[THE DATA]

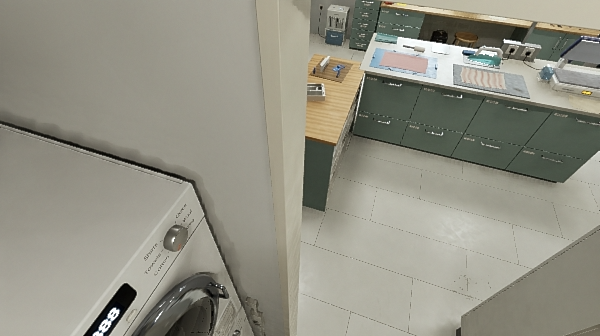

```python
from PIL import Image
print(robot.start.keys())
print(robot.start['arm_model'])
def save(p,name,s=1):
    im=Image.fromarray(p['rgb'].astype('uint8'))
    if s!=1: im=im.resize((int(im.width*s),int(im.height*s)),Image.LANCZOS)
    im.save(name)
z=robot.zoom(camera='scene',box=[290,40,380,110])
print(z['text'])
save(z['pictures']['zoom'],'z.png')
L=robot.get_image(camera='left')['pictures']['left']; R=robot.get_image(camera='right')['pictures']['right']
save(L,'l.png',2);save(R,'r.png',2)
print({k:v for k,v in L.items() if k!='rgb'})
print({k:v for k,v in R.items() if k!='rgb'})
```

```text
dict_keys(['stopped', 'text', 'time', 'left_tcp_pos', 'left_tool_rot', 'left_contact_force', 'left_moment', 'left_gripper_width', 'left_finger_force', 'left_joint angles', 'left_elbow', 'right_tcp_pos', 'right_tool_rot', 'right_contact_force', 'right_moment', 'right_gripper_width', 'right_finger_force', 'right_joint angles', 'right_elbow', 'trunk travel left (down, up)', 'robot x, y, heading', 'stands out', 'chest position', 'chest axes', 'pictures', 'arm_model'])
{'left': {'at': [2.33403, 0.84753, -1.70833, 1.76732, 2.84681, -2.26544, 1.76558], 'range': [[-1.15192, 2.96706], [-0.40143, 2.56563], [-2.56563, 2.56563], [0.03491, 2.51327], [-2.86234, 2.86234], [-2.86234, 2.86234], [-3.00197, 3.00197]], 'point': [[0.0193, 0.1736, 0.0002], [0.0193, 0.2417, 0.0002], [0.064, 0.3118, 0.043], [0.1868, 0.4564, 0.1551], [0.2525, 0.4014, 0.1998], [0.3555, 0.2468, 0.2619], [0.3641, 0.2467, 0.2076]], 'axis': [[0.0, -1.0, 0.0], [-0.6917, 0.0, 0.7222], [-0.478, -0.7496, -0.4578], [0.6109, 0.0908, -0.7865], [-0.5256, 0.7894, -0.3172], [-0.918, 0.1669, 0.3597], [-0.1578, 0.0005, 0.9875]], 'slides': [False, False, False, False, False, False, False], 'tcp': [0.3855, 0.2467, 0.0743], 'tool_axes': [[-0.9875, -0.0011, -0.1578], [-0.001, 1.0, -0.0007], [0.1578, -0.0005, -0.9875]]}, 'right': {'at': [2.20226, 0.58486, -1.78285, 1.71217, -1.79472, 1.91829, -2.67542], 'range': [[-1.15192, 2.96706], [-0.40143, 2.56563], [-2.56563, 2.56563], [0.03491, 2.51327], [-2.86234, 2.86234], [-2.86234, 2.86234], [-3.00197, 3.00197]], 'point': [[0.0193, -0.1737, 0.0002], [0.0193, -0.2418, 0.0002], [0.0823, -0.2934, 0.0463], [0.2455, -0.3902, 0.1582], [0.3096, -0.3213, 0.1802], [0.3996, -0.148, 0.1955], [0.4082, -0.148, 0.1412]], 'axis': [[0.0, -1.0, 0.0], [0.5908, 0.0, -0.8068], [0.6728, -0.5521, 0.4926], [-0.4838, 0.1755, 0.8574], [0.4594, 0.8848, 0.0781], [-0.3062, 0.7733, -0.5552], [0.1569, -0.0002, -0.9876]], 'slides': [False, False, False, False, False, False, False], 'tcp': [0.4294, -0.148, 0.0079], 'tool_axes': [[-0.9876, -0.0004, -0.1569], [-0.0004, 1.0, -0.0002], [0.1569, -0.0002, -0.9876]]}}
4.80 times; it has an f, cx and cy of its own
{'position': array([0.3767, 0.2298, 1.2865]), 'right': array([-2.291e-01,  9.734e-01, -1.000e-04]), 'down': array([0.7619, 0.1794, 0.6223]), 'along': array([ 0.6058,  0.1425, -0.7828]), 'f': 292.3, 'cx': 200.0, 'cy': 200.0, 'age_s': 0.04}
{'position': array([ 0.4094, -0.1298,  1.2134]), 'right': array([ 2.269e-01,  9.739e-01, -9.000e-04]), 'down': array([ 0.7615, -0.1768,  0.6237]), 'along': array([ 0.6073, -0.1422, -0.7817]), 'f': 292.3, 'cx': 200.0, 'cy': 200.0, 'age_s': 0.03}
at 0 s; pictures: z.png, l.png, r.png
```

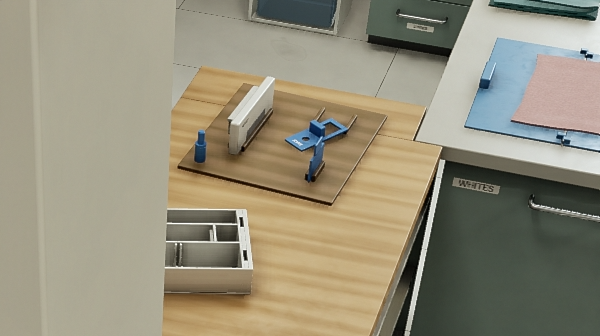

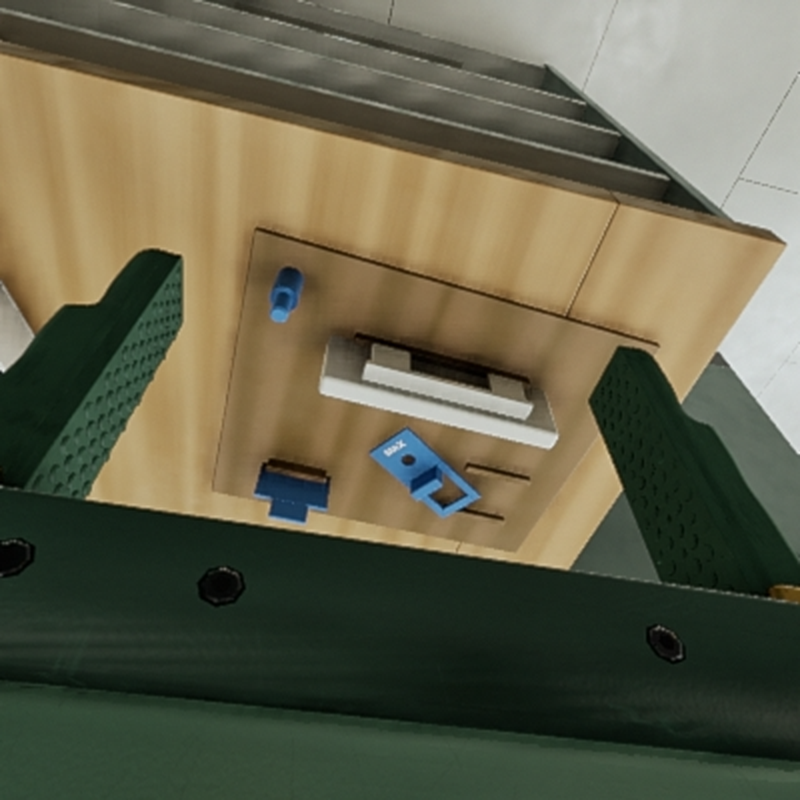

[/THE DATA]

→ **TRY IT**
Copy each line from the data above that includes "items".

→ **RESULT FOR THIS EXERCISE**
print({k:v for k,v in L.items() if k!='rgb'})
print({k:v for k,v in R.items() if k!='rgb'})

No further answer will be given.